Наступило молчание. Я ждал ответа как бы за нас обоих, за себя и за отца. Странно, но пока она говорила, передо мной стояла не тетка, а он, отец.
– На что, вы считали, но пойдет? – повторил я с тем спокойствием, на какое только был способен.
Тетка поколебалась, но желание высказаться было сильнее ее.
– Ты только пойми меня правильно… Я не думала, что он постарается избавиться от тебя, переложит это на ее плечи! Целый год он твердил, что ты должен остаться с ним и что останешься. Твоя мама, может, с этим и примирилась бы… Как-нибудь устроила тут свою жизнь. Я объясняла: года через три так и так ты приедешь в Варшаву учиться, все равно будешь с ней… А он – бах телеграмму и сажает тебя в вагон. В одну минуту решил все, стал свободным человеком…
И тут я, наверное, улыбнулся, а может, тетку удивило выражение моего лица, потому что она вдруг осеклась. Мне трудно было удержаться. Если б только мог, я смеялся бы во весь голос. «Дурак! – ругал я в мыслях себя. – Видишь, как оно выглядит в действительности? Чего твой дед наколбасил!»
Я встал, подошел к чемодану, наклонился. Замки с треском отскочили, я вынул пижаму.
– Где мне спать, тетя? – спросил я.
Они с удивлением переглянулись, но меня не волновало то, что они обо мне подумают.
…И вот я лежу на этой скрипучей раскладушке, от которой пахнет подвалом, откуда ее в мою честь и притащили; я понял: все обстоит иначе, чем мне казалось.
Но я не огорчаюсь, не жалею, что приехал.
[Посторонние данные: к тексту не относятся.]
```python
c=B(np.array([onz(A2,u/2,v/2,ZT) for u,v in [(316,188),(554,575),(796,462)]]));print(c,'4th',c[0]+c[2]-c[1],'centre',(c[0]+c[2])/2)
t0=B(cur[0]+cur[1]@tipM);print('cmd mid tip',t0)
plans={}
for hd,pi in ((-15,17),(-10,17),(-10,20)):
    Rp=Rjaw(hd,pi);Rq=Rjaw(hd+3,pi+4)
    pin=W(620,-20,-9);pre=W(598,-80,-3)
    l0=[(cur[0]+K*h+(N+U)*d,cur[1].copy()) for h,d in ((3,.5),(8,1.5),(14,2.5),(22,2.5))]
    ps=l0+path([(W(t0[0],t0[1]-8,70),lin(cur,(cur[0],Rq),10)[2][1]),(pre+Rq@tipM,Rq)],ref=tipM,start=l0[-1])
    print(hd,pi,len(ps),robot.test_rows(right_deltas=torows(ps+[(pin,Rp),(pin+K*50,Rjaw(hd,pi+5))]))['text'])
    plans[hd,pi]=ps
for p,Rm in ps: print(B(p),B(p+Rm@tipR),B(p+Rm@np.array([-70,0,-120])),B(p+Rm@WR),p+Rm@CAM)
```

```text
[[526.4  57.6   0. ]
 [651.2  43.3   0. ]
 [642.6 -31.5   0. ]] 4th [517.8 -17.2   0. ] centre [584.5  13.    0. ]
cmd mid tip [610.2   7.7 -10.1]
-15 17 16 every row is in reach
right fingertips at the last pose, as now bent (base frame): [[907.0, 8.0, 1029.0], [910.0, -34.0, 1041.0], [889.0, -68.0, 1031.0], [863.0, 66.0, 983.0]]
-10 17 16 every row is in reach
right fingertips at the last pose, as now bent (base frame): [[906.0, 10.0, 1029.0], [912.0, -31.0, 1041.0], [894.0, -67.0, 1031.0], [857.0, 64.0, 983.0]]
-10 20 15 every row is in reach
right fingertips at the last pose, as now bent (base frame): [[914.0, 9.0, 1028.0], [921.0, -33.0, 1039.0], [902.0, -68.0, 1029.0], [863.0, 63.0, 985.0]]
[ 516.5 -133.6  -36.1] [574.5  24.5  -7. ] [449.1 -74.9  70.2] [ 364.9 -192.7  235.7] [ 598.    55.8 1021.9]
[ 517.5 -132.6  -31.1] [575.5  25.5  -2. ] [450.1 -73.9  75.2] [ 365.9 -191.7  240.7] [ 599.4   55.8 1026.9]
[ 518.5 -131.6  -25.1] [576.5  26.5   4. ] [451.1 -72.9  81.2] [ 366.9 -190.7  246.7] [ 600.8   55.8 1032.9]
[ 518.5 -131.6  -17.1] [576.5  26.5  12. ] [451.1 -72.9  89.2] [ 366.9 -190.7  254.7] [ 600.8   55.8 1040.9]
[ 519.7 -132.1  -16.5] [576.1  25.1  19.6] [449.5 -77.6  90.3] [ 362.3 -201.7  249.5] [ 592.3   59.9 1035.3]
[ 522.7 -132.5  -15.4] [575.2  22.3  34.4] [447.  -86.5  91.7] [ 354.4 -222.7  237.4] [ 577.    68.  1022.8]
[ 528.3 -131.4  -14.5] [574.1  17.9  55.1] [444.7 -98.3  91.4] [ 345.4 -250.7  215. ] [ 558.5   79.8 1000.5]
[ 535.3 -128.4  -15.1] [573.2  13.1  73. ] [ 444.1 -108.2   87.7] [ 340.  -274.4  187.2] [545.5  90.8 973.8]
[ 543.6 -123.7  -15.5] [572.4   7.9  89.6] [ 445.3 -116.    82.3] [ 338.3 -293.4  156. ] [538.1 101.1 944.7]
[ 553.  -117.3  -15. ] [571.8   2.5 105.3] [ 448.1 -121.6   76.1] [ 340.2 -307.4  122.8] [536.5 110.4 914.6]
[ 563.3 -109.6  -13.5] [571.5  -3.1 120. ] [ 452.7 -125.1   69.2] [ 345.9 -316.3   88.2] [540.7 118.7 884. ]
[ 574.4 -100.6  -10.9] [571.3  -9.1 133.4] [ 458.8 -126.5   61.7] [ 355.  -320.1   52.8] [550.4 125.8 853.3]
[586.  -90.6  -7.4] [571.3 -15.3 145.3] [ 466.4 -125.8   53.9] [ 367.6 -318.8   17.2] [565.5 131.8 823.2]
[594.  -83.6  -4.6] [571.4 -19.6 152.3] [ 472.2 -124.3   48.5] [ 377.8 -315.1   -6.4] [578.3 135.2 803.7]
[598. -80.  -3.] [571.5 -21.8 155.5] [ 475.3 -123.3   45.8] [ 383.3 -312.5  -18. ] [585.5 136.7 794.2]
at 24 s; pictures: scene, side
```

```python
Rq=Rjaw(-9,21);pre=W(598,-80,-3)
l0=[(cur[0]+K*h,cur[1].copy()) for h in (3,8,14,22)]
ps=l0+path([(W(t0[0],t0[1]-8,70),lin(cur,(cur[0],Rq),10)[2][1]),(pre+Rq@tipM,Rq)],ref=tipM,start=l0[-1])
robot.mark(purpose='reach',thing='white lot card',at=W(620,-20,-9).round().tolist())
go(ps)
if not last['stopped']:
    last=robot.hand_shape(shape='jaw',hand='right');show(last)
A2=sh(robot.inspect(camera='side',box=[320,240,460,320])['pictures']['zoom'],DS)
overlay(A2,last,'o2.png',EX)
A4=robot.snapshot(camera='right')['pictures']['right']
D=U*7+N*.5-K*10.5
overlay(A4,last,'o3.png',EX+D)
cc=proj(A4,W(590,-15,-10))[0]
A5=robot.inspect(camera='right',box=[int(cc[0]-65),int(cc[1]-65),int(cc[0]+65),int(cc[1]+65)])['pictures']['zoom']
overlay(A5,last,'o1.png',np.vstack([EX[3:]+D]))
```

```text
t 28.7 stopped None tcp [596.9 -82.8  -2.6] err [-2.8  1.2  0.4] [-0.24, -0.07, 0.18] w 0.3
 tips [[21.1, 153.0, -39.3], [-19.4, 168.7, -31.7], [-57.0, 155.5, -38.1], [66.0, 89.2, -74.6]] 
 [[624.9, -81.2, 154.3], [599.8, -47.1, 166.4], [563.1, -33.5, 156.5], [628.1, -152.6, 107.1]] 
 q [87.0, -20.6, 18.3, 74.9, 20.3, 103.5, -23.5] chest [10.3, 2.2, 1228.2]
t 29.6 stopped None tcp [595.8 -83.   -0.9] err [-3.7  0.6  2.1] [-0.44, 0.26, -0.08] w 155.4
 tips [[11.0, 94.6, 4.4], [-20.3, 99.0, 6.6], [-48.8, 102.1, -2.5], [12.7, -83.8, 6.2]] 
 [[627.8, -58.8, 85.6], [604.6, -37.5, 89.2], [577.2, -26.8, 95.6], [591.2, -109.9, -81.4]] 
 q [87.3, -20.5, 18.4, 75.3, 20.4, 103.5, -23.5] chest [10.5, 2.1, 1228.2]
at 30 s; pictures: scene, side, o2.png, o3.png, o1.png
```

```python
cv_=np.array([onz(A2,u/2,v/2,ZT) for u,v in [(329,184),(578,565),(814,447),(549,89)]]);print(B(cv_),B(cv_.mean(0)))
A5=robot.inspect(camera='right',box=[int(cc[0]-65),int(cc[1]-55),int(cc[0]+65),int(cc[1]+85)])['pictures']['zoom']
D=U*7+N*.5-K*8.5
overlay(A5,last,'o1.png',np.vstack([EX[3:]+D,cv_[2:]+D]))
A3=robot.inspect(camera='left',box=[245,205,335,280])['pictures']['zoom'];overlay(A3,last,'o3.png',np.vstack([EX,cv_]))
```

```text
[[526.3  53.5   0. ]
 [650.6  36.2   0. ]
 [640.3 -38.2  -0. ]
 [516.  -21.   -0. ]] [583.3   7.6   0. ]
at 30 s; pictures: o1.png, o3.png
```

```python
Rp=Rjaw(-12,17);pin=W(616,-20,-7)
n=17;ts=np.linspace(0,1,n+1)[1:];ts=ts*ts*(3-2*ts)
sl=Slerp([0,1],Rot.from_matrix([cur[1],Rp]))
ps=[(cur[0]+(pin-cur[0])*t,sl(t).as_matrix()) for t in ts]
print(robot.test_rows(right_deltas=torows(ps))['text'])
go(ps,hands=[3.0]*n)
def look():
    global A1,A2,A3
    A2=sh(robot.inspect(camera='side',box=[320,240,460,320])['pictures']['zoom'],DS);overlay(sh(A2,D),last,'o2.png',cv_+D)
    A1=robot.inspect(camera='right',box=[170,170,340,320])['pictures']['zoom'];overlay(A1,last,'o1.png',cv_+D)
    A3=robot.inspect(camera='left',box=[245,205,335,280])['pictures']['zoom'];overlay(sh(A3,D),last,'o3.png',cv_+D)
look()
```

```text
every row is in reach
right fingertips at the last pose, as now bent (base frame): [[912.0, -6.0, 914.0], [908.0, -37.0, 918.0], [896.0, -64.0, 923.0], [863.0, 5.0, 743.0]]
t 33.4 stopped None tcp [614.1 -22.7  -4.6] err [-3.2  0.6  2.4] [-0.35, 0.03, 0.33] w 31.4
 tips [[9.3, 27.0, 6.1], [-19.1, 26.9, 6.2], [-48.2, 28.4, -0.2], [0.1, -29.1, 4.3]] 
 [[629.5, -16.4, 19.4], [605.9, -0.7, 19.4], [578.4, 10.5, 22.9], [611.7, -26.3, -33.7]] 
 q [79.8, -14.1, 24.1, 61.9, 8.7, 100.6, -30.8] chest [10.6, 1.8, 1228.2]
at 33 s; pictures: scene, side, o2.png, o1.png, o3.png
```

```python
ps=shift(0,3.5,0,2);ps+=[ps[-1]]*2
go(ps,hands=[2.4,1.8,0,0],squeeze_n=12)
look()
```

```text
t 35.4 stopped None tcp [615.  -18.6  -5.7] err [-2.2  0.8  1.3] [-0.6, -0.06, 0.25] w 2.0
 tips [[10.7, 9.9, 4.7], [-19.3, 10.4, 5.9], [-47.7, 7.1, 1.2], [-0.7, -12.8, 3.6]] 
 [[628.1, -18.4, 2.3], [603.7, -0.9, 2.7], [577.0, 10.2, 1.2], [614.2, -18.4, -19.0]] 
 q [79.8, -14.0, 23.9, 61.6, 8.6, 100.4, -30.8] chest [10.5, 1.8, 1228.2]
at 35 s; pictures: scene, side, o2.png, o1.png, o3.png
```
Все ясно: я здесь никому не нужен. Очень хорошо, когда знаешь наверняка.
Вот если б только от раскладушки не несло сыростью. Не выношу затхлости подвала… В комнате тихо, все уже спят. А у нас!.. Отец сидит сейчас, наверно, у стола и думает обо мне. Он уверен, мама долго сегодня со мной говорила, она обрадовалась моему приезду… Жаль, что я разрушил голубятню… Там были наши общие голуби, его и мои. Я не имел права.